Laurie talks about coming here every summer with his family and making pots with the kids from the wild Sailor’s Grave clay. We ask if we can go dig some? We can and we forget about swimming to instead wade across the river to the opposite side, my shorts getting wet, where there’s a concealed crevasse in the rocks, a kind of semi grotto, overgrown with tall grasses and shrub bush, and we clamber through the vegetation to where the grotto ends in a red rock wall. Water trickles down into a shallow pool and it’s here we find the clay. Soft, iron rich clay. It’s hard not to be greedy with all this clay gold but you can only carry so much back through the grasses and bush and across the river, where we find flat surfaces on rocks or fallen trees to wedge our treasure and start making. We go quiet as we play with our clay in the shade. Teddy is shaping a possible candelabra and I’ve got some noses going and Laurie is placing flat slabs onto river stones where they will dry into lovely river pots. It’s one of those moments where there is really nothing to be worried about, like when we were kids and just played. 

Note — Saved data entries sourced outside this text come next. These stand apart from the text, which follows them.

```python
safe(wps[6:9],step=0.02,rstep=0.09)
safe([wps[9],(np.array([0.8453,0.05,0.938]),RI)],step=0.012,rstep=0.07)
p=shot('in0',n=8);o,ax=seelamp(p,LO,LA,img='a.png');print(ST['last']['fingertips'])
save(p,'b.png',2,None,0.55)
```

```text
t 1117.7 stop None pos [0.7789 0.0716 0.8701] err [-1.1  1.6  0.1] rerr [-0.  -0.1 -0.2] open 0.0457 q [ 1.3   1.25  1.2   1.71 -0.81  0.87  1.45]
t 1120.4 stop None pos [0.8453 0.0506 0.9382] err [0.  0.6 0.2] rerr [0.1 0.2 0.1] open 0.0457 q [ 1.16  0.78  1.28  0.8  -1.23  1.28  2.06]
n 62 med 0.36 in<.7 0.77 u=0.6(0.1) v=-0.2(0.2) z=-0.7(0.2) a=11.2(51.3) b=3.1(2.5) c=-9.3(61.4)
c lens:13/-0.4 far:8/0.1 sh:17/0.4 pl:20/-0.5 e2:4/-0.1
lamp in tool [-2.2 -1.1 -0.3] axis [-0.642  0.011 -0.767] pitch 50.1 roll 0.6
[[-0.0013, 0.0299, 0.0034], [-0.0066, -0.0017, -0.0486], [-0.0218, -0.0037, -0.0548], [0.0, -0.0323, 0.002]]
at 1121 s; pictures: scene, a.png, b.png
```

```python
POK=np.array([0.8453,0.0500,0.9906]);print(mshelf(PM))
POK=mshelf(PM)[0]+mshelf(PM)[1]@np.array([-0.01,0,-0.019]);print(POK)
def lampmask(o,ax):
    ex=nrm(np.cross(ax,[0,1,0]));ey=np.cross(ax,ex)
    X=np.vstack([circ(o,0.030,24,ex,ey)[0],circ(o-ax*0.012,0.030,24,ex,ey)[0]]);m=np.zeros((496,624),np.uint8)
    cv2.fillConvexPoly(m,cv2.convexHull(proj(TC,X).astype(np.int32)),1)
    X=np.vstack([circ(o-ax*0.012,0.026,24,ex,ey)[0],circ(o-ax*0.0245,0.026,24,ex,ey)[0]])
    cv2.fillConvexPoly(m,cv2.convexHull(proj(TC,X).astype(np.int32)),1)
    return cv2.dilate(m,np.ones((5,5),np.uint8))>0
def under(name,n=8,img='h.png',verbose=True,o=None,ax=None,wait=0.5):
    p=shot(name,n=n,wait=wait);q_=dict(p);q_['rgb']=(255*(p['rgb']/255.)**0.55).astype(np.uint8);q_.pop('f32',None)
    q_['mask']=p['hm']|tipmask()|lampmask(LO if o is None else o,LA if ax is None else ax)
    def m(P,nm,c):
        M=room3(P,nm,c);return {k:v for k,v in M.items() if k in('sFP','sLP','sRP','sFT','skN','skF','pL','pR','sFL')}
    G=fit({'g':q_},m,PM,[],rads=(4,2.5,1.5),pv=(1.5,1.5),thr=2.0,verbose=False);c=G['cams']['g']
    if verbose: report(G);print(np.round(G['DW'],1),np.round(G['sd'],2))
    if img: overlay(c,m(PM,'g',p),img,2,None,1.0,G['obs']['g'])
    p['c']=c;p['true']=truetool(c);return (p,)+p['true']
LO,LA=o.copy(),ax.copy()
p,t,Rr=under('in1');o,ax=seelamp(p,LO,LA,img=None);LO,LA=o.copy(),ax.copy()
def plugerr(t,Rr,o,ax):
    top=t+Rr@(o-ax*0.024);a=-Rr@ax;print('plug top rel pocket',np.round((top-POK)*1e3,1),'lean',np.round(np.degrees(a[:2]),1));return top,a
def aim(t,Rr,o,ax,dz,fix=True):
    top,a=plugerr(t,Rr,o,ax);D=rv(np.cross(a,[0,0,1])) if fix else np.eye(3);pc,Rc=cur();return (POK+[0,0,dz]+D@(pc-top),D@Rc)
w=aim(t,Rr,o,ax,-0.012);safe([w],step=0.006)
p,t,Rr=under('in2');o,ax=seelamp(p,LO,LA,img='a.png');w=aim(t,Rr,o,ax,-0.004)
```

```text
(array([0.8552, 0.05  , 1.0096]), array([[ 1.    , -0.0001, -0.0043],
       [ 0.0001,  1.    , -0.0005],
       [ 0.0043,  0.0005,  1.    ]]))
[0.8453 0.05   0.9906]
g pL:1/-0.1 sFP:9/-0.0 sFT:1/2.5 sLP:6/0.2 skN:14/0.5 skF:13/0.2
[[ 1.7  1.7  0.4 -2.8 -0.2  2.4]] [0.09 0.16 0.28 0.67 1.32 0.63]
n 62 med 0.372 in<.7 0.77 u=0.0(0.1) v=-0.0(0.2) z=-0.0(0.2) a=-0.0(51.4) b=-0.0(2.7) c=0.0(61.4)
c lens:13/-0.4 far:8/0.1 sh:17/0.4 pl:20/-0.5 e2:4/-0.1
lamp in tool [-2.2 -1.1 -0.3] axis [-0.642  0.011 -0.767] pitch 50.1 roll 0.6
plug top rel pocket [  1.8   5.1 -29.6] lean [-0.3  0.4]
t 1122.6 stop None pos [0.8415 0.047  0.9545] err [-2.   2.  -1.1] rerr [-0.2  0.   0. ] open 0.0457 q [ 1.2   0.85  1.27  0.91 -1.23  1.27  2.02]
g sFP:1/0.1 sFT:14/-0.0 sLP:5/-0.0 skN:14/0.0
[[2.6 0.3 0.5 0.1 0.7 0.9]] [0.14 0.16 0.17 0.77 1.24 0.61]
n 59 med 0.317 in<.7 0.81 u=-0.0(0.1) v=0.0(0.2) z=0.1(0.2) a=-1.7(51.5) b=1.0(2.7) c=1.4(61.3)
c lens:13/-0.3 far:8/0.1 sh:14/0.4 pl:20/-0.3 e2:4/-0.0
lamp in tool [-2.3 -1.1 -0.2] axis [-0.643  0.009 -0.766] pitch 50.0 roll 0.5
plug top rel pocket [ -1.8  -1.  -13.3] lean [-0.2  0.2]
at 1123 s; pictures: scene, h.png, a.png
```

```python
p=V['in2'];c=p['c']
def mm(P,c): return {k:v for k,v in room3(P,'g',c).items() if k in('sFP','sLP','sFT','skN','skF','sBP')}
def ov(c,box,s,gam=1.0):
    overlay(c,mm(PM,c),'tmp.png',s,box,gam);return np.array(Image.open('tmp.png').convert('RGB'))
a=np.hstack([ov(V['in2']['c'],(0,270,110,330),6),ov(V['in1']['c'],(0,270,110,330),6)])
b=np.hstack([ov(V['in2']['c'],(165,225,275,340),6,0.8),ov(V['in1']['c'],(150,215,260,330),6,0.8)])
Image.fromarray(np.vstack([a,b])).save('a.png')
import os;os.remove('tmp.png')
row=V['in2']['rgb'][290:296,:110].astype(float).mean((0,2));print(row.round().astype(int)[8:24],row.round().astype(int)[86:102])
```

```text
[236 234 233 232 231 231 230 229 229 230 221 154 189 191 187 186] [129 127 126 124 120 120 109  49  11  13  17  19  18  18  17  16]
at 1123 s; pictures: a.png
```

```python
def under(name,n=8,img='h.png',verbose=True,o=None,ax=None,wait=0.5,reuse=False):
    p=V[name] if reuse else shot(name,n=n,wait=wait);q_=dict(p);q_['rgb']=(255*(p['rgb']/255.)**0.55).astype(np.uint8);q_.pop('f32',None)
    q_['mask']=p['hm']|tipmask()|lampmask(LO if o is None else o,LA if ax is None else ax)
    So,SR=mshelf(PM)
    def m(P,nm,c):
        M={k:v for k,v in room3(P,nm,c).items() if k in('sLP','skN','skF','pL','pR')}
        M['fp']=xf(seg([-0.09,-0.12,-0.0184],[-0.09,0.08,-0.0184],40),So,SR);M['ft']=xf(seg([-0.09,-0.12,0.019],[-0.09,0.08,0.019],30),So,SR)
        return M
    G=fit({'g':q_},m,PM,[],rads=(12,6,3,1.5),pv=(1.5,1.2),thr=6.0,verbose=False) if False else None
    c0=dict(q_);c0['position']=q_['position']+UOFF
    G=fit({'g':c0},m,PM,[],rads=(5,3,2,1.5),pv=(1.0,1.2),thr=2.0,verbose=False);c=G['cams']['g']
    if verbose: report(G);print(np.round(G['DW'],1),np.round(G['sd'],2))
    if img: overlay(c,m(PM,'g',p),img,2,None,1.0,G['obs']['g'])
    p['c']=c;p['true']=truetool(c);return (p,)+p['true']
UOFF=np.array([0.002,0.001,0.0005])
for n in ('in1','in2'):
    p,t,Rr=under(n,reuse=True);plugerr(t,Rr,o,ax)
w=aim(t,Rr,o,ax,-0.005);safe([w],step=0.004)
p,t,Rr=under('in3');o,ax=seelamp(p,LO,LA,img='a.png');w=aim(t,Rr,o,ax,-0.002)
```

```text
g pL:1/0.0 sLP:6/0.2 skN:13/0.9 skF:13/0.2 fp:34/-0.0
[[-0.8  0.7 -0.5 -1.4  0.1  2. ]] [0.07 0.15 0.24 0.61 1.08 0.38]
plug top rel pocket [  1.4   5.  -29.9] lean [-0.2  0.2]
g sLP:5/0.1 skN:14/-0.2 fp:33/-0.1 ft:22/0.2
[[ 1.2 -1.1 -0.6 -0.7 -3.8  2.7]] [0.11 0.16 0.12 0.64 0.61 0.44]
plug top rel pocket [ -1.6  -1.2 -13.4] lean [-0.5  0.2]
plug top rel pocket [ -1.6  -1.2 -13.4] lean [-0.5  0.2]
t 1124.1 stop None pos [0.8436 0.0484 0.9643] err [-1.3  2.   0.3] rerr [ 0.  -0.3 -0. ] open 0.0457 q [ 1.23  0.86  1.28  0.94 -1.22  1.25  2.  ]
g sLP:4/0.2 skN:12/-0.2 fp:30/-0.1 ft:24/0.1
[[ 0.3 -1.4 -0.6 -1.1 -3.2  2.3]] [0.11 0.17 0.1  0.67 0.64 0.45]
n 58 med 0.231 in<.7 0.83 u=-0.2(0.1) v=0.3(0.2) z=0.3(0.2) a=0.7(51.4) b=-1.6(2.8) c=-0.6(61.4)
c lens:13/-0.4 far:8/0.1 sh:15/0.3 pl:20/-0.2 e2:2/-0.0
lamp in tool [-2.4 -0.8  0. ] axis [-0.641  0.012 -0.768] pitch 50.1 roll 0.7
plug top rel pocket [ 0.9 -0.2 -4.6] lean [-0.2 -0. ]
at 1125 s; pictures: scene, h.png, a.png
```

Teddy carries the candelabra out across the river to where a branch pokes out of the water and Laurie has already placed one of the river bowls. The candelabra incorporates the bowl into a sculpture of soft, raw clay - as an offering to the river is what my brain wants to write but I don’t know if that’s true. Teddy puts his hand out, palm down, and we each stack our hands one on top of the other, in an awkward (American?) gesture that goes on for too long, so long that the candelabra sculpture teeters and surrenders to the river.

I carry my noses on a piece of bark I find by the fallen tree, back to Lloyd the van, and Teddy gifts me his leftover clay and we drive onwards, feeling rich, in search of another place to swim. 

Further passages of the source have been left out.